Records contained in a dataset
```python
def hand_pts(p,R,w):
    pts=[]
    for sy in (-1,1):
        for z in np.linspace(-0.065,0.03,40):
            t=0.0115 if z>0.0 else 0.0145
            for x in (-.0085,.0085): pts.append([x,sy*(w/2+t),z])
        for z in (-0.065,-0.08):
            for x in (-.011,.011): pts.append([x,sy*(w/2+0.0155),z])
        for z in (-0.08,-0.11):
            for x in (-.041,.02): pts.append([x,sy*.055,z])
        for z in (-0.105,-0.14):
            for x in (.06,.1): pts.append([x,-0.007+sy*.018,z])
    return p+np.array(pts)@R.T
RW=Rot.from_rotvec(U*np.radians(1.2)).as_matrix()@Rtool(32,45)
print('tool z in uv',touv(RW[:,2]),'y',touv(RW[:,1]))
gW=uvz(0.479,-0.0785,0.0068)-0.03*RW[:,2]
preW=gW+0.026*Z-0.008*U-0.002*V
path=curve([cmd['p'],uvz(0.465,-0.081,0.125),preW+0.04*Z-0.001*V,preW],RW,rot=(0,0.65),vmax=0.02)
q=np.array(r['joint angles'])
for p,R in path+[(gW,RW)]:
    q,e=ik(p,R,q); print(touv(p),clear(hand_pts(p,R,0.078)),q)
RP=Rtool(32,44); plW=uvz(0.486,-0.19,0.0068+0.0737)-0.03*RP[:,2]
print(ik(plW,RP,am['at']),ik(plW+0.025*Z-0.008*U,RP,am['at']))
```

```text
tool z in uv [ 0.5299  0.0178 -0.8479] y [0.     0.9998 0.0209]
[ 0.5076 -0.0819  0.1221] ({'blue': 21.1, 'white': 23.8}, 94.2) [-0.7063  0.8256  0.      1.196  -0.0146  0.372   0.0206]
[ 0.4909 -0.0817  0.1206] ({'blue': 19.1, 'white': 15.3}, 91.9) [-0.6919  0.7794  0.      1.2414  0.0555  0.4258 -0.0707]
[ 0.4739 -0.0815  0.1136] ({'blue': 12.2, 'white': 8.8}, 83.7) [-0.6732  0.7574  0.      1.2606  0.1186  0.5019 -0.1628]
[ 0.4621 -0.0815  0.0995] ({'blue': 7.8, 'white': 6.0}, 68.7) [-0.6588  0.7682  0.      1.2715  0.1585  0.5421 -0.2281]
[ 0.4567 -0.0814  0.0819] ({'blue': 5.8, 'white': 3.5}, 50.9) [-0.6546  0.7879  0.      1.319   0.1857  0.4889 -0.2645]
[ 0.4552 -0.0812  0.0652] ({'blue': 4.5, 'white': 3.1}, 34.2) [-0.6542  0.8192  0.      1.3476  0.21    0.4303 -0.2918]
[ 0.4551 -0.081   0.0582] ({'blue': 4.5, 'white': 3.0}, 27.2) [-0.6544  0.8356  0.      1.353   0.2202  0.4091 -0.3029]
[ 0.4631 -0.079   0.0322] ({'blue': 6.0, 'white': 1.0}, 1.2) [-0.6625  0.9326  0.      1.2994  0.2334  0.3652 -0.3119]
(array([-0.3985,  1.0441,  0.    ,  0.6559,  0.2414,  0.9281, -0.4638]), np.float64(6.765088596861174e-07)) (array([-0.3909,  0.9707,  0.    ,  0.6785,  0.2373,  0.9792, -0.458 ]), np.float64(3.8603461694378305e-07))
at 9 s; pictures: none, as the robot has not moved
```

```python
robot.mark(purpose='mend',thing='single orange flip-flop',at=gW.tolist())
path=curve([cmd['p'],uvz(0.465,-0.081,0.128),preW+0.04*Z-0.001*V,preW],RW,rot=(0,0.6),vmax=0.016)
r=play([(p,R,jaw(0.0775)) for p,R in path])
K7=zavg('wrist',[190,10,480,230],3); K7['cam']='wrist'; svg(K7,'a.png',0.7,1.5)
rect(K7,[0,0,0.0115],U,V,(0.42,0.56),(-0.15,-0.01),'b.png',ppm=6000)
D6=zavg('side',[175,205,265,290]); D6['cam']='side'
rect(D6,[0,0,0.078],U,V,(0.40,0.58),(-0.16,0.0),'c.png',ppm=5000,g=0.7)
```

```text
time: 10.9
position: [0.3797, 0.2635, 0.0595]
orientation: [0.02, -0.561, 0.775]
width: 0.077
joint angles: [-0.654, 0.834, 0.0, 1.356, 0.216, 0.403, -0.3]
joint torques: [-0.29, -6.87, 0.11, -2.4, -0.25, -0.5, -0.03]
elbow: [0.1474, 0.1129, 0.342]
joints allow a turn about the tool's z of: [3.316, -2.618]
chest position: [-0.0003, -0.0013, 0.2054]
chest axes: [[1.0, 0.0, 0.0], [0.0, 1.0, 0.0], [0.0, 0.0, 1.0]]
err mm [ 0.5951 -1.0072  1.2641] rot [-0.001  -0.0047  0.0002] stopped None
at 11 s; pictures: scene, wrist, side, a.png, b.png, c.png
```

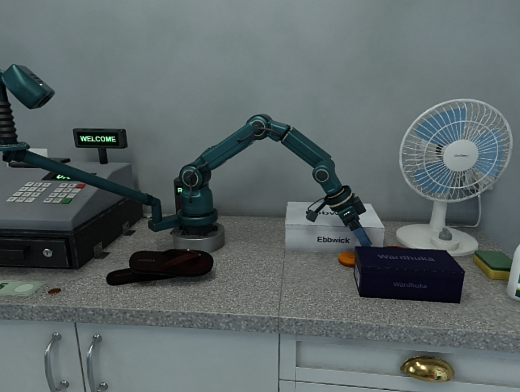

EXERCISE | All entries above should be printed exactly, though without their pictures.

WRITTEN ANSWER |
```python
def hand_pts(p,R,w):
    pts=[]
    for sy in (-1,1):
        for z in np.linspace(-0.065,0.03,40):
            t=0.0115 if z>0.0 else 0.0145
            for x in (-.0085,.0085): pts.append([x,sy*(w/2+t),z])
        for z in (-0.065,-0.08):
            for x in (-.011,.011): pts.append([x,sy*(w/2+0.0155),z])
        for z in (-0.08,-0.11):
            for x in (-.041,.02): pts.append([x,sy*.055,z])
        for z in (-0.105,-0.14):
            for x in (.06,.1): pts.append([x,-0.007+sy*.018,z])
    return p+np.array(pts)@R.T
RW=Rot.from_rotvec(U*np.radians(1.2)).as_matrix()@Rtool(32,45)
print('tool z in uv',touv(RW[:,2]),'y',touv(RW[:,1]))
gW=uvz(0.479,-0.0785,0.0068)-0.03*RW[:,2]
preW=gW+0.026*Z-0.008*U-0.002*V
path=curve([cmd['p'],uvz(0.465,-0.081,0.125),preW+0.04*Z-0.001*V,preW],RW,rot=(0,0.65),vmax=0.02)
q=np.array(r['joint angles'])
for p,R in path+[(gW,RW)]:
    q,e=ik(p,R,q); print(touv(p),clear(hand_pts(p,R,0.078)),q)
RP=Rtool(32,44); plW=uvz(0.486,-0.19,0.0068+0.0737)-0.03*RP[:,2]
print(ik(plW,RP,am['at']),ik(plW+0.025*Z-0.008*U,RP,am['at']))
```

```text
tool z in uv [ 0.5299  0.0178 -0.8479] y [0.     0.9998 0.0209]
[ 0.5076 -0.0819  0.1221] ({'blue': 21.1, 'white': 23.8}, 94.2) [-0.7063  0.8256  0.      1.196  -0.0146  0.372   0.0206]
[ 0.4909 -0.0817  0.1206] ({'blue': 19.1, 'white': 15.3}, 91.9) [-0.6919  0.7794  0.      1.2414  0.0555  0.4258 -0.0707]
[ 0.4739 -0.0815  0.1136] ({'blue': 12.2, 'white': 8.8}, 83.7) [-0.6732  0.7574  0.      1.2606  0.1186  0.5019 -0.1628]
[ 0.4621 -0.0815  0.0995] ({'blue': 7.8, 'white': 6.0}, 68.7) [-0.6588  0.7682  0.      1.2715  0.1585  0.5421 -0.2281]
[ 0.4567 -0.0814  0.0819] ({'blue': 5.8, 'white': 3.5}, 50.9) [-0.6546  0.7879  0.      1.319   0.1857  0.4889 -0.2645]
[ 0.4552 -0.0812  0.0652] ({'blue': 4.5, 'white': 3.1}, 34.2) [-0.6542  0.8192  0.      1.3476  0.21    0.4303 -0.2918]
[ 0.4551 -0.081   0.0582] ({'blue': 4.5, 'white': 3.0}, 27.2) [-0.6544  0.8356  0.      1.353   0.2202  0.4091 -0.3029]
[ 0.4631 -0.079   0.0322] ({'blue': 6.0, 'white': 1.0}, 1.2) [-0.6625  0.9326  0.      1.2994  0.2334  0.3652 -0.3119]
(array([-0.3985,  1.0441,  0.    ,  0.6559,  0.2414,  0.9281, -0.4638]), np.float64(6.765088596861174e-07)) (array([-0.3909,  0.9707,  0.    ,  0.6785,  0.2373,  0.9792, -0.458 ]), np.float64(3.8603461694378305e-07))
at 9 s; pictures: none, as the robot has not moved
```

```python
robot.mark(purpose='mend',thing='single orange flip-flop',at=gW.tolist())
path=curve([cmd['p'],uvz(0.465,-0.081,0.128),preW+0.04*Z-0.001*V,preW],RW,rot=(0,0.6),vmax=0.016)
r=play([(p,R,jaw(0.0775)) for p,R in path])
K7=zavg('wrist',[190,10,480,230],3); K7['cam']='wrist'; svg(K7,'a.png',0.7,1.5)
rect(K7,[0,0,0.0115],U,V,(0.42,0.56),(-0.15,-0.01),'b.png',ppm=6000)
D6=zavg('side',[175,205,265,290]); D6['cam']='side'
rect(D6,[0,0,0.078],U,V,(0.40,0.58),(-0.16,0.0),'c.png',ppm=5000,g=0.7)
```

```text
time: 10.9
position: [0.3797, 0.2635, 0.0595]
orientation: [0.02, -0.561, 0.775]
width: 0.077
joint angles: [-0.654, 0.834, 0.0, 1.356, 0.216, 0.403, -0.3]
joint torques: [-0.29, -6.87, 0.11, -2.4, -0.25, -0.5, -0.03]
elbow: [0.1474, 0.1129, 0.342]
joints allow a turn about the tool's z of: [3.316, -2.618]
chest position: [-0.0003, -0.0013, 0.2054]
chest axes: [[1.0, 0.0, 0.0], [0.0, 1.0, 0.0], [0.0, 0.0, 1.0]]
err mm [ 0.5951 -1.0072  1.2641] rot [-0.001  -0.0047  0.0002] stopped None
at 11 s; pictures: scene, wrist, side, a.png, b.png, c.png
```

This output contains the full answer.